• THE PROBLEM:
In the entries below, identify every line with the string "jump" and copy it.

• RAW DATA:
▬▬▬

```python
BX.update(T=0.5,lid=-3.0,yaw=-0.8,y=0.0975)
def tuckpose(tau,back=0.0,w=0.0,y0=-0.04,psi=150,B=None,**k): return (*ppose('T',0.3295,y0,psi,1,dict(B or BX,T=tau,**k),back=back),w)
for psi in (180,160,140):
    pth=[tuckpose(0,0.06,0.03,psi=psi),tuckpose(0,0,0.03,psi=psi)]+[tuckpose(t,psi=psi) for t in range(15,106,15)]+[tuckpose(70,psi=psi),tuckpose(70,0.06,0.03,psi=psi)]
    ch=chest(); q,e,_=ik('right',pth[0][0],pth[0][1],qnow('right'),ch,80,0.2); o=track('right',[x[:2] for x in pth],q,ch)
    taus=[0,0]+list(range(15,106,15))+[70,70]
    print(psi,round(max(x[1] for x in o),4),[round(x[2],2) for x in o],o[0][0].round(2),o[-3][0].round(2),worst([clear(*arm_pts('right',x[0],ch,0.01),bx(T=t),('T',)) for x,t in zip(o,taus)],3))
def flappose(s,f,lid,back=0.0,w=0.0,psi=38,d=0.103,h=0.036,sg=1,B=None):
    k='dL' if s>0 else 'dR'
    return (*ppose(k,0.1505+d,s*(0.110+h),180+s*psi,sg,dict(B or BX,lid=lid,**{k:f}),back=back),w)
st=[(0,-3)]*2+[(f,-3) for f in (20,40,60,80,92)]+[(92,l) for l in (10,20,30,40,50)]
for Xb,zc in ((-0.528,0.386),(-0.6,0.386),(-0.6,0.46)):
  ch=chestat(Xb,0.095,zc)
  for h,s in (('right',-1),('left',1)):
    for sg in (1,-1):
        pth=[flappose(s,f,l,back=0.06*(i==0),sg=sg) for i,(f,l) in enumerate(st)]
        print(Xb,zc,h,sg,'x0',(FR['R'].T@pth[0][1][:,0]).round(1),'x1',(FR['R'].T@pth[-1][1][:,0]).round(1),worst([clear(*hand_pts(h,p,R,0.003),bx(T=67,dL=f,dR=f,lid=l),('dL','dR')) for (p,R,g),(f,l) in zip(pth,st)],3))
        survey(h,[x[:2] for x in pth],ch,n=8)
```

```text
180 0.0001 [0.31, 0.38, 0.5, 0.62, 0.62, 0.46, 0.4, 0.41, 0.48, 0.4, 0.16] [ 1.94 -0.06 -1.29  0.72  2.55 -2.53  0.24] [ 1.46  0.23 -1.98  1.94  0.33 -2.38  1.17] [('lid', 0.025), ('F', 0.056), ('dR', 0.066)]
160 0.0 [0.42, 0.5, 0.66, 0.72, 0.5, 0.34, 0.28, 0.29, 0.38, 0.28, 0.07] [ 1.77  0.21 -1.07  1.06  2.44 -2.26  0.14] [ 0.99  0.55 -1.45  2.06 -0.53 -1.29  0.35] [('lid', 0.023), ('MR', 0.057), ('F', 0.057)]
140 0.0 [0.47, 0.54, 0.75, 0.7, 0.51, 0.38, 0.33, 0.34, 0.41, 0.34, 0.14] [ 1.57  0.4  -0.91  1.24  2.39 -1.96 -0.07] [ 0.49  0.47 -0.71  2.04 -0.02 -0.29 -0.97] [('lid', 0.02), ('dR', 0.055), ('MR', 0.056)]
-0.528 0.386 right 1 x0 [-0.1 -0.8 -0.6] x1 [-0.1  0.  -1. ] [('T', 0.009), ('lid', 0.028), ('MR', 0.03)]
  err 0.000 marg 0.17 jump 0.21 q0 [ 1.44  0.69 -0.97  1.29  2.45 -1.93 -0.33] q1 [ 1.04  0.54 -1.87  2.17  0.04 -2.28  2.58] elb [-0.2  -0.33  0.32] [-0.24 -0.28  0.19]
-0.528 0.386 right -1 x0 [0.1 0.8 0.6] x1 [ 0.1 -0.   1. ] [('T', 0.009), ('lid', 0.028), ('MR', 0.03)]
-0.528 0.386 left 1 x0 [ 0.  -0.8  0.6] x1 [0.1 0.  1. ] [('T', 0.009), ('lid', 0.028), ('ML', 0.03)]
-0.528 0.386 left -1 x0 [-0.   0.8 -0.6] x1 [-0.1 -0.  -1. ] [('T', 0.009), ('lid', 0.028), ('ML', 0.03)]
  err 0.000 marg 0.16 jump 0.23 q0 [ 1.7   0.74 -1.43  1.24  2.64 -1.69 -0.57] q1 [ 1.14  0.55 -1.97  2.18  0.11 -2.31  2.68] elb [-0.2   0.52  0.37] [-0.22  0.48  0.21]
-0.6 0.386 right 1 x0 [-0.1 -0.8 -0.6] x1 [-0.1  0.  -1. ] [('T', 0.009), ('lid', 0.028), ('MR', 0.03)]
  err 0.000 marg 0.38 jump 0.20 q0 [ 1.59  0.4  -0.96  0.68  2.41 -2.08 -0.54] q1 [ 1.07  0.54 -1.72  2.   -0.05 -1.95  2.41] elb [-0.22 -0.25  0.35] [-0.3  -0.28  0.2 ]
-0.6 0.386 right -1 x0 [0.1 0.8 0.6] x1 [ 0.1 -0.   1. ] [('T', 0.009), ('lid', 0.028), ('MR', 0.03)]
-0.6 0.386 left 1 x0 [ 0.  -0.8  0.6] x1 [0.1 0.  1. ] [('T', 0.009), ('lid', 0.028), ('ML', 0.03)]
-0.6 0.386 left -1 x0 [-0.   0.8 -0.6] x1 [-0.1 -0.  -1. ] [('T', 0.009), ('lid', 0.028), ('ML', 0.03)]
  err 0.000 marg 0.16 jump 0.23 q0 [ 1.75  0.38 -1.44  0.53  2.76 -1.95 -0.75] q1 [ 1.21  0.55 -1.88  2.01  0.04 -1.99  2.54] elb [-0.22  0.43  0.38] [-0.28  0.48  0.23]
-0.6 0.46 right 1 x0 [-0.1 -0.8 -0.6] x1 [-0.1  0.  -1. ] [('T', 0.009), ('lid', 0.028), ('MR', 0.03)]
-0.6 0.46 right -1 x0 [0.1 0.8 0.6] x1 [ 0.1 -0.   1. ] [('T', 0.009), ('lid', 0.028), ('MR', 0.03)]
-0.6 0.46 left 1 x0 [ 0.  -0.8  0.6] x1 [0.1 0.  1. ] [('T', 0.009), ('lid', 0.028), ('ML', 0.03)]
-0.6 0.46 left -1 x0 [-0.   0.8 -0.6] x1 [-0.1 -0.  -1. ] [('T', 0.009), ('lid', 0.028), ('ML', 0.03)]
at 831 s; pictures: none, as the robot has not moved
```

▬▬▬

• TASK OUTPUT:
  err 0.000 marg 0.17 jump 0.21 q0 [ 1.44  0.69 -0.97  1.29  2.45 -1.93 -0.33] q1 [ 1.04  0.54 -1.87  2.17  0.04 -2.28  2.58] elb [-0.2  -0.33  0.32] [-0.24 -0.28  0.19]
  err 0.000 marg 0.16 jump 0.23 q0 [ 1.7   0.74 -1.43  1.24  2.64 -1.69 -0.57] q1 [ 1.14  0.55 -1.97  2.18  0.11 -2.31  2.68] elb [-0.2   0.52  0.37] [-0.22  0.48  0.21]
  err 0.000 marg 0.38 jump 0.20 q0 [ 1.59  0.4  -0.96  0.68  2.41 -2.08 -0.54] q1 [ 1.07  0.54 -1.72  2.   -0.05 -1.95  2.41] elb [-0.22 -0.25  0.35] [-0.3  -0.28  0.2 ]
  err 0.000 marg 0.16 jump 0.23 q0 [ 1.75  0.38 -1.44  0.53  2.76 -1.95 -0.75] q1 [ 1.21  0.55 -1.88  2.01  0.04 -1.99  2.54] elb [-0.22  0.43  0.38] [-0.28  0.48  0.23]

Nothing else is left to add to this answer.